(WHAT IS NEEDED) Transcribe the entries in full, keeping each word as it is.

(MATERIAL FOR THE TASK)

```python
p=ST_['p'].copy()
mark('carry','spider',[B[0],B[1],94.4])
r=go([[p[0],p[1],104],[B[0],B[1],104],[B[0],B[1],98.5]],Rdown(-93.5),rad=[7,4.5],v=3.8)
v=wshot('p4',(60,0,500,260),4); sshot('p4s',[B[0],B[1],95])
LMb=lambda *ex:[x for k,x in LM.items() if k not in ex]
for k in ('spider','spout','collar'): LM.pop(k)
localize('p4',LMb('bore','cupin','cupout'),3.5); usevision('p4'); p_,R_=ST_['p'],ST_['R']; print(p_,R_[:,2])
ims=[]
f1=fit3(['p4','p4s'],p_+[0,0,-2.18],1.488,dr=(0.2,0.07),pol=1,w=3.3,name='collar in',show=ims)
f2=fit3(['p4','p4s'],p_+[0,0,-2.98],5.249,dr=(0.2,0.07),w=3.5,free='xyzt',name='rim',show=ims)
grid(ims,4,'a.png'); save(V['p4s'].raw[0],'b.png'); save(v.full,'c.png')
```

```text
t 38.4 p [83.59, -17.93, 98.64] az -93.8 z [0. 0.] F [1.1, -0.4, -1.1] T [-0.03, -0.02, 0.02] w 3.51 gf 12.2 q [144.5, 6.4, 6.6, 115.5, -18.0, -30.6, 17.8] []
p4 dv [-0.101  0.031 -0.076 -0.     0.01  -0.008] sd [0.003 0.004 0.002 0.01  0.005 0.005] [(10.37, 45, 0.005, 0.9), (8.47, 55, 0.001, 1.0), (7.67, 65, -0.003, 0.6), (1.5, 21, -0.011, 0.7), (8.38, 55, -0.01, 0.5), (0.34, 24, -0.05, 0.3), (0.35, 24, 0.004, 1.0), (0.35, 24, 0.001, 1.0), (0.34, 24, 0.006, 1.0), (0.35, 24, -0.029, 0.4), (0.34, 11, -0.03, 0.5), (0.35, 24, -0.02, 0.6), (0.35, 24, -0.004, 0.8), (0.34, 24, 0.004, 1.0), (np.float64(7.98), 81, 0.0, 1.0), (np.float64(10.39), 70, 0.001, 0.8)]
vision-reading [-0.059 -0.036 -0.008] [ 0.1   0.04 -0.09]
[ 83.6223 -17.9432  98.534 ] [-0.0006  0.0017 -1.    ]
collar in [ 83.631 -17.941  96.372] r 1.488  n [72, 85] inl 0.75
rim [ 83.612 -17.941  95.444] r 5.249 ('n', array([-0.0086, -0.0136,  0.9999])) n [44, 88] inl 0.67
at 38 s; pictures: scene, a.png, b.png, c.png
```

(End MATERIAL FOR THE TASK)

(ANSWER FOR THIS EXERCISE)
```python
p=ST_['p'].copy()
mark('carry','spider',[B[0],B[1],94.4])
r=go([[p[0],p[1],104],[B[0],B[1],104],[B[0],B[1],98.5]],Rdown(-93.5),rad=[7,4.5],v=3.8)
v=wshot('p4',(60,0,500,260),4); sshot('p4s',[B[0],B[1],95])
LMb=lambda *ex:[x for k,x in LM.items() if k not in ex]
for k in ('spider','spout','collar'): LM.pop(k)
localize('p4',LMb('bore','cupin','cupout'),3.5); usevision('p4'); p_,R_=ST_['p'],ST_['R']; print(p_,R_[:,2])
ims=[]
f1=fit3(['p4','p4s'],p_+[0,0,-2.18],1.488,dr=(0.2,0.07),pol=1,w=3.3,name='collar in',show=ims)
f2=fit3(['p4','p4s'],p_+[0,0,-2.98],5.249,dr=(0.2,0.07),w=3.5,free='xyzt',name='rim',show=ims)
grid(ims,4,'a.png'); save(V['p4s'].raw[0],'b.png'); save(v.full,'c.png')
```

```text
t 38.4 p [83.59, -17.93, 98.64] az -93.8 z [0. 0.] F [1.1, -0.4, -1.1] T [-0.03, -0.02, 0.02] w 3.51 gf 12.2 q [144.5, 6.4, 6.6, 115.5, -18.0, -30.6, 17.8] []
p4 dv [-0.101  0.031 -0.076 -0.     0.01  -0.008] sd [0.003 0.004 0.002 0.01  0.005 0.005] [(10.37, 45, 0.005, 0.9), (8.47, 55, 0.001, 1.0), (7.67, 65, -0.003, 0.6), (1.5, 21, -0.011, 0.7), (8.38, 55, -0.01, 0.5), (0.34, 24, -0.05, 0.3), (0.35, 24, 0.004, 1.0), (0.35, 24, 0.001, 1.0), (0.34, 24, 0.006, 1.0), (0.35, 24, -0.029, 0.4), (0.34, 11, -0.03, 0.5), (0.35, 24, -0.02, 0.6), (0.35, 24, -0.004, 0.8), (0.34, 24, 0.004, 1.0), (np.float64(7.98), 81, 0.0, 1.0), (np.float64(10.39), 70, 0.001, 0.8)]
vision-reading [-0.059 -0.036 -0.008] [ 0.1   0.04 -0.09]
[ 83.6223 -17.9432  98.534 ] [-0.0006  0.0017 -1.    ]
collar in [ 83.631 -17.941  96.372] r 1.488  n [72, 85] inl 0.75
rim [ 83.612 -17.941  95.444] r 5.249 ('n', array([-0.0086, -0.0136,  0.9999])) n [44, 88] inl 0.67
at 38 s; pictures: scene, a.png, b.png, c.png
```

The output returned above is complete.